三枚点头:“一个州城,竟然一下子就失踪了十几个少女,充分构成极大案件,势必会封城大肆搜捕,到时候搜捕不到任何线索,便会扩散范围,往就近的郊外乡野搜寻。”
陆衎接着道:“所以她们将薛婉茹带到了郊外,就是为了让她在某个特定的地方被官府的人找到,到时候薛婉茹配合官府调查,是将人引导截然相反的方向调查,还是就让案件成为未结悬案,主动权完全掌握在老妪她们的手里。”
“没错。”
三枚点头道:“那老妪是个多疑谨慎、老奸巨猾之辈,千算万算敌不过天算。”
“薛婉茹与她的生母石芸娘性格迥然不同,竟是生了一身的傲骨和不屈的正气,于是变故就发生了,就在你们找到竹篮的那个小木屋里。”
“后来薛婉茹伤了老妪逃跑,而且还是带着她变法害人的重要法器,你叫老妪如何甘心?恐怕肠子都悔青了。”
挂完稻草人的裴元,左看看右瞅瞅,用力抽出怀中的折扇,“啪”地一下打在桌上。
他道:“你们在说什么?我怎么听得稀里糊涂的?石芸娘是谁?什么郊外变故?”
邢正不想听他打岔,敲了敲书桌,“你也识字,自己来看!”
“嘿!瞧把你神气的!”
裴元长袖一挥,一般摇着折扇一边气冲冲朝邢正大步而去,抄起桌上的宣纸便快速地看了起来。
“混账!”他一目十行,很快就读完了。
“我现在就让人把石芸娘给抓起来。”
三枚摇头:“石芸娘,离了这老妪,难成大器。”
接过八耳嘴里的油纸伞,将线绳的另一端绕着伞骨上的红点缠好,三枚接着才道:“油纸伞就是一个隐藏的关键。”
“薛婉茹刚出生时,薛父和石芸娘便为她做了一把天青色的油纸伞,甚至还在伞骨做了独特的徽记。不管是左邻右舍还是亲朋好友都知她下雨天,惯爱撑着那把伞,所以并未提及这个信息,是很合逻辑,甚至是父母关爱子女的细心体现。”
邢正想了想,确实除了薛婉茹他们一家,其他人家都是含糊带了伞出门,并不记得伞面确切的颜色或者样式。
三枚:“但有了这么一个线索,到时候你们官府的人,若是找到了一把昏黄色的油纸伞,那便意味着薛婉茹死了,若是没有,石芸娘她们便得小心提防,难保哪天薛婉茹就杀了过来。”
陆衎:“但当初安然从雨林找到的油纸伞,却是天青色的,和老妪自我封印进去的油纸伞,怎么看怎么像是同一把伞。”
三枚却摇头:“不一样。”
“你们若是仔细对比看看的话,便能发现,伞骨徽记上的朱红点迹,颜色深浅并不一样。

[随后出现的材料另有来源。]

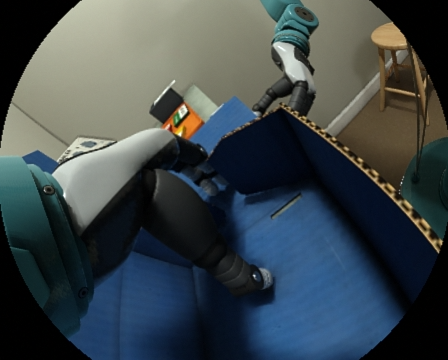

”
薛父制伞的习惯,除了习惯刻上徽记,还喜欢制作一把备用,而那把备用的,用的是家里保存的竹料,所以伞骨上没有被老妪偷摸点上自己的心头血。
“雨林里的油纸伞,是薛婉茹从家带出来的那把,但是发生冲突的时候,不知道丢在了哪里找不到了。而老妪的这把,是石芸娘家里备用的那把,就是为了以防万一放在云客来的。”
“当啷!”
放在桌上的破瓷碗,突然响起了一声铃声。
绑在昏黄色油纸伞上的线绳,慢慢地立了起来,接着顺时针转起了圈,沉在破碗水底的线绳,被一点一点地抽了出去,紧紧地缠在伞骨上。
桌上的碗随着线绳的拉扯,一点一点地移到桌沿,就在裴元忍不住要伸手护着的时候,雨伞绕圈的动作停住了。

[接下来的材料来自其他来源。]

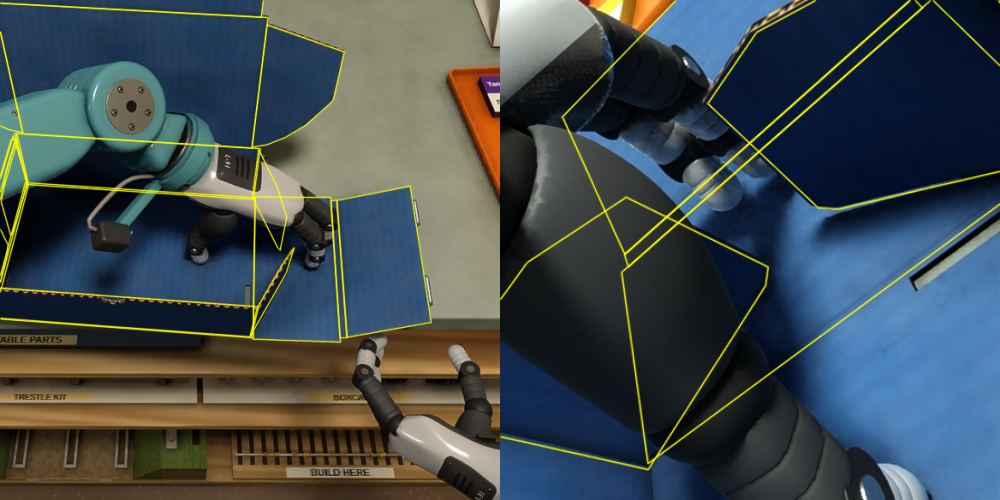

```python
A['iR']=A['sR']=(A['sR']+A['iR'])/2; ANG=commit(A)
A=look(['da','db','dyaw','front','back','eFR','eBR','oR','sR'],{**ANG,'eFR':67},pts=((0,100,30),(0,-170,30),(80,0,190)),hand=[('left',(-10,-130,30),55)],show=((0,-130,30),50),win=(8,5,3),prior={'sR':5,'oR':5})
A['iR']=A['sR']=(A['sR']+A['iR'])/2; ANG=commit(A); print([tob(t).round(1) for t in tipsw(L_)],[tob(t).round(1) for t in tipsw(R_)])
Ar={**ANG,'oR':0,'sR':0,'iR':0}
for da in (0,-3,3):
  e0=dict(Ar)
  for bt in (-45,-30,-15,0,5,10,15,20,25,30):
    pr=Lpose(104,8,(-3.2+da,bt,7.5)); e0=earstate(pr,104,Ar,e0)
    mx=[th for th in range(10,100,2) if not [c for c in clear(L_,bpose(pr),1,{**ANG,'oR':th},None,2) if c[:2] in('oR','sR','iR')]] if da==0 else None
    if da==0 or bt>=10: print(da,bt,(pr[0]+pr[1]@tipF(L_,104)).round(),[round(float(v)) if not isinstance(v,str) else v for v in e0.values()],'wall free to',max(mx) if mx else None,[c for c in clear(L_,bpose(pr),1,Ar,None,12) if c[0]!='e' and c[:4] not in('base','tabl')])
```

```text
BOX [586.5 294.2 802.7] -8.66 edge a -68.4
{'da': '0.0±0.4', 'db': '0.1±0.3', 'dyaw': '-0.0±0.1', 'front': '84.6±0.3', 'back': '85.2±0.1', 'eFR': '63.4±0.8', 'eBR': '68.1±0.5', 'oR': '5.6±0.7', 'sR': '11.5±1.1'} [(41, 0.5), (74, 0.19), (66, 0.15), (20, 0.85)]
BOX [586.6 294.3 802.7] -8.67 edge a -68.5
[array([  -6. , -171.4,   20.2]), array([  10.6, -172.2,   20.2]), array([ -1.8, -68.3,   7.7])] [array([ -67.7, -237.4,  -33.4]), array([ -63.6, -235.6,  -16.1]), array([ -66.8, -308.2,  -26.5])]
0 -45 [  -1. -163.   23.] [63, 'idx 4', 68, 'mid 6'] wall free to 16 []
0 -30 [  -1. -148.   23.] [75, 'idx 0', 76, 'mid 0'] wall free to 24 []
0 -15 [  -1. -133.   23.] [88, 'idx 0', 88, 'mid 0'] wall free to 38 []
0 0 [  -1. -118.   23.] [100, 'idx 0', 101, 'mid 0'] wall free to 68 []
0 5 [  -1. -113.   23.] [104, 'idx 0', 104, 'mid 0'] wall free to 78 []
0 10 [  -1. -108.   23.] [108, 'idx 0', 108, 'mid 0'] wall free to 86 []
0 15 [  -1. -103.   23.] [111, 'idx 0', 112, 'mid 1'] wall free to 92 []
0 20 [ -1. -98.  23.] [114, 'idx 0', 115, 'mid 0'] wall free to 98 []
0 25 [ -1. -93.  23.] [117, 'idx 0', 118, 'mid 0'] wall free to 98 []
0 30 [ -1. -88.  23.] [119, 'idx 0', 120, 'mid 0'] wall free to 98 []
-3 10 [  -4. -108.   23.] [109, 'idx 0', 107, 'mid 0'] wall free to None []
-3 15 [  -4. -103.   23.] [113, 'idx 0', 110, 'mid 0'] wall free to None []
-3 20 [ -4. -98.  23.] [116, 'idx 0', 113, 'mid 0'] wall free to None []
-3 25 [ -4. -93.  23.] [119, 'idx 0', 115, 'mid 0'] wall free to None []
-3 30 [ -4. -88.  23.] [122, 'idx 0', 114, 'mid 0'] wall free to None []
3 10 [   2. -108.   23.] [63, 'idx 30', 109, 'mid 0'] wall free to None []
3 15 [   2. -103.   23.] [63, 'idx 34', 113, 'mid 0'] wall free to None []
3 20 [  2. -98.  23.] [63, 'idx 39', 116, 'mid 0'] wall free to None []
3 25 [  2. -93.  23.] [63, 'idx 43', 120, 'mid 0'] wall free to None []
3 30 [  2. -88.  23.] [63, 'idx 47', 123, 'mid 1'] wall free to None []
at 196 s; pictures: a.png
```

外头劈啪作响的雨声好似渐渐消停了下来,呼啸的风声不再咆叫个不停。
“雨变小了,要停了吗?”
裴元抬眸看向自己小心挂在窗户口的稻草人,“咦,你们快看,那稻草人好像活了起来,正拿着扫帚扫着雨水呢!”
众人闻声看去,果然就见粗糙得十分抽象的稻草人,动作一卡一顿地左右扫着什么东西。
八耳仰天“咯!”了一声,将所有人的目光都吸引到自己的身上后,鸡头45°朝天仰,昂头挺胸逗猫遛狗似的,一踢一顿,一踢一顿,将封印着老妪的那把油纸伞,踢到了线绳的中点。
三枚默默地举起双手,捂住了自己的耳朵,后退一步站到了陆衎的身边,好心提醒道:“把耳朵捂住了。”
陆衎:?
虽然不明所以,还是听话地捂住了耳朵。
裴元双眼瞪得溜圆,心想他们才离开了短短一个时辰,这个叫做三枚的小姑娘,到底是怎么驯服的陆在野。
竟然这么听话!让捂耳朵就捂耳朵哦。
悄咪咪后退,与邢正并排而站后,裴元压低声音在他耳边道:“邢安然,有情况!”
邢正早就跟着三枚和陆衎捂起了耳朵,闻言蹙眉看着裴元:“你不捂耳朵吗?”
裴元翻了个白眼,“我捂什么——”
话还没说完,房间乍然响起一声凄厉的尖叫声。
“啊!!!!”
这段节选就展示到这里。